– Как же я рада видеть вас, мисс! – повторила Берта уже в седьмой раз. – Я-то боялась, вы больше никогда не вернетесь в Англию, ей-ей.
Придя на станцию, я написала им, что прибуду в Дорсет на следующий день. Берта и Яго приехали меня встретить: Яго долго и безжалостно пожимал мне руку, Берта рыдала в три ручья. Багажа у меня не было, так что мы просто сели в фургон и покатили в Уэймут.
Нам надо было о многом поговорить. В первую очередь, конечно, о моих приключениях. Я рассказала всё в подробностях. Яго насупился, узнав, что мисс Фрост больше не вернется.
– Она тот ещё старый сухарь, – с восхищением заявил он. – Ей никакими враками голову не задуришь.
– Верно подмечено, дорогой, и хорошо сказано к тому же. – Я дружески пнула его по ноге. – Ты на редкость красноречивый юноша. Почему бы тебе не попробовать говорить по-английски?
Яго расхохотался, и Берта тоже прыснула. Не знаю, что их так рассмешило, но было весело. Однако мы ещё не обо всём успели поговорить. Миссис Диккенс осталась в квартире на Беркли-сквер, ожидая нашего возвращения.
– Она прислала для вас целый сундук, красивые платья и всё в таком роде, – жизнерадостно сообщила Берта. Потом вдруг фыркнула: – Вот только ума не приложу, зачем миссис Диккенс прислала ещё и старые помятые часы. В её записке говорилось, что вы поймёте.
Должно быть, это были часы Ребекки. При мысли о них меня охватила светлая грусть. Берта продолжала болтать ещё какое-то время, сказала, что мистер Патридж несколько раз писал мне. Но меня волновал только один вопрос:
– Как там моя… Как там Анастасия?
– Набирается сил с каждым днём, – сказала Берта.

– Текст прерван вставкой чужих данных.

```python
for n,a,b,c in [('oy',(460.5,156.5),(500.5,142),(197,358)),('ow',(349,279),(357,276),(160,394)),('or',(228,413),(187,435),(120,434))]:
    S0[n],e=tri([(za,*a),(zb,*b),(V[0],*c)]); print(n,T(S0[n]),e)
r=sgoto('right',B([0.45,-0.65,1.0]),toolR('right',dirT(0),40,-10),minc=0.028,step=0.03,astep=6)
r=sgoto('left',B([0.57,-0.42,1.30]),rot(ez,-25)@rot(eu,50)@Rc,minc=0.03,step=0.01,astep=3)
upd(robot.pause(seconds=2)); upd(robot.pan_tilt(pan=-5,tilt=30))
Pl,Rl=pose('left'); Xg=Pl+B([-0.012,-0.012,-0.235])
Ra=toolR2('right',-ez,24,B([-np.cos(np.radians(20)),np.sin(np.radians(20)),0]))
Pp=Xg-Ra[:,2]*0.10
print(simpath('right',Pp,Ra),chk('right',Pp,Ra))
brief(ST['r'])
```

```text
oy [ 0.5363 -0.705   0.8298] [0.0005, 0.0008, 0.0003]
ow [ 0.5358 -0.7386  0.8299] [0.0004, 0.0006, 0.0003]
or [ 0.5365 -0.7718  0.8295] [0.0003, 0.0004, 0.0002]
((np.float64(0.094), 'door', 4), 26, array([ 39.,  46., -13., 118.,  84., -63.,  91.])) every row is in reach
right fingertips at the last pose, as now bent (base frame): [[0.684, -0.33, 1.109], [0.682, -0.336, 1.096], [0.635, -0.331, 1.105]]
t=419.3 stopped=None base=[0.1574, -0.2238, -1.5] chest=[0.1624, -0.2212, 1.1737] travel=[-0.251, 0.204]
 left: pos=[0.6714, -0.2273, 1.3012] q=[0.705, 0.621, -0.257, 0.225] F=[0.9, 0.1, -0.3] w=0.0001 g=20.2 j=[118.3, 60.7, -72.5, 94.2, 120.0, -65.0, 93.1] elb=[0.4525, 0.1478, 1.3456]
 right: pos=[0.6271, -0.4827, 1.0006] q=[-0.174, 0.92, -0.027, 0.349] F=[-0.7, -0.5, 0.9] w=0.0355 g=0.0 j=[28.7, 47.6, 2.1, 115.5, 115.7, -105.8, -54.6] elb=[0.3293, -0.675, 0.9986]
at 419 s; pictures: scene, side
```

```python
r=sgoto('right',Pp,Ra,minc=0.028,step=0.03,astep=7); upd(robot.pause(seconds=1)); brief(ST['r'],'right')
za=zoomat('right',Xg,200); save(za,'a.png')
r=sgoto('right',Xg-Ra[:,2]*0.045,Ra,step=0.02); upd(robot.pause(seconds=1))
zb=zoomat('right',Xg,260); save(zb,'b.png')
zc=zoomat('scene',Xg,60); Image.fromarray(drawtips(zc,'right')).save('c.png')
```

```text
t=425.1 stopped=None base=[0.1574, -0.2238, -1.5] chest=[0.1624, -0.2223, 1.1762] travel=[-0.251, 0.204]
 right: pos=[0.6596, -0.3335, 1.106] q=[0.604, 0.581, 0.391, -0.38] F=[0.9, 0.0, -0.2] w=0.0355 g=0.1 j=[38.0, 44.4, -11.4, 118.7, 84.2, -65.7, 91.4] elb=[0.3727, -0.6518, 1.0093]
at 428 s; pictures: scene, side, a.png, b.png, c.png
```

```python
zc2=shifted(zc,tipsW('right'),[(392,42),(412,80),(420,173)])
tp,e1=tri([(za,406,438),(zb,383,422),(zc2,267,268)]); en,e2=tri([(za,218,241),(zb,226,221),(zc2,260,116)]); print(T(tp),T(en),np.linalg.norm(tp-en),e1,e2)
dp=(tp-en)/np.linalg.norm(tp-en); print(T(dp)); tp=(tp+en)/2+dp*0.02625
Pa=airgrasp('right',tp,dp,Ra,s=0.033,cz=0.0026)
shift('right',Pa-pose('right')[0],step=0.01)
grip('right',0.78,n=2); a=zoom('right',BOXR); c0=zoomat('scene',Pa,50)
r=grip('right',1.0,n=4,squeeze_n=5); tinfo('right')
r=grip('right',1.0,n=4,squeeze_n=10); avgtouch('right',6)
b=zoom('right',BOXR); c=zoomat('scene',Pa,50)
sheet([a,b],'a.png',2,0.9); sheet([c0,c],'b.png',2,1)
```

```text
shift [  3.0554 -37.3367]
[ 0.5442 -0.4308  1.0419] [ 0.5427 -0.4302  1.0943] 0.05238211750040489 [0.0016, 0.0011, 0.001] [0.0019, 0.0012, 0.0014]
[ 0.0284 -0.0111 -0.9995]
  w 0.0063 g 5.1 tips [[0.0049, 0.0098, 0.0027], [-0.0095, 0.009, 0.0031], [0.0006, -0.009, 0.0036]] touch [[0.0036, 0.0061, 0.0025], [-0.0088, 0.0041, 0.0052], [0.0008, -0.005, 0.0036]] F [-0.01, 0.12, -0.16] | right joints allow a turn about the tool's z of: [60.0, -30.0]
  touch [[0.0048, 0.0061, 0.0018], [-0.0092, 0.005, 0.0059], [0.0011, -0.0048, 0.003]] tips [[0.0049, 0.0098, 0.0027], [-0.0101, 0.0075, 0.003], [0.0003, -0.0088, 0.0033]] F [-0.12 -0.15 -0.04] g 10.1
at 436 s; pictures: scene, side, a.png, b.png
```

Яго направил нашу повозку на просёлок, отделявшийся от главной дороги, и мы покатили среди степей, заросших высокой травой.
– В первую ночь она только напевала без слов и дрожала, – сказал он. – Но после того как к нам наведалась мисс Фрост, твоя мама стала другим человеком. Позволила Берте помочь ей вымыться, начала есть и даже немного разговаривать. Сегодня утром она работала в саду и пела.
– У вашей матушки такой красивый голос, – добавила Берта.
Мы въехали на холм, и я увидела впереди знакомый маленький домик. В горле у меня пересохло. Всё внутри сжалось. Мне стало так плохо, как никогда в жизни. Мне хотелось, чтобы просёлок тянулся ещё многие мили, но мы уже почти приехали. Яго завел лошадей во двор:
– Ну как, готова, Трещотка?
Мне казалось, я приблизилась цели, к которой шла целую вечность. Так почему же я не спешила выпрыгнуть из фургона и броситься в материнские объятия? Возможно, меня одолела морская болезнь в дороге. Или цинга.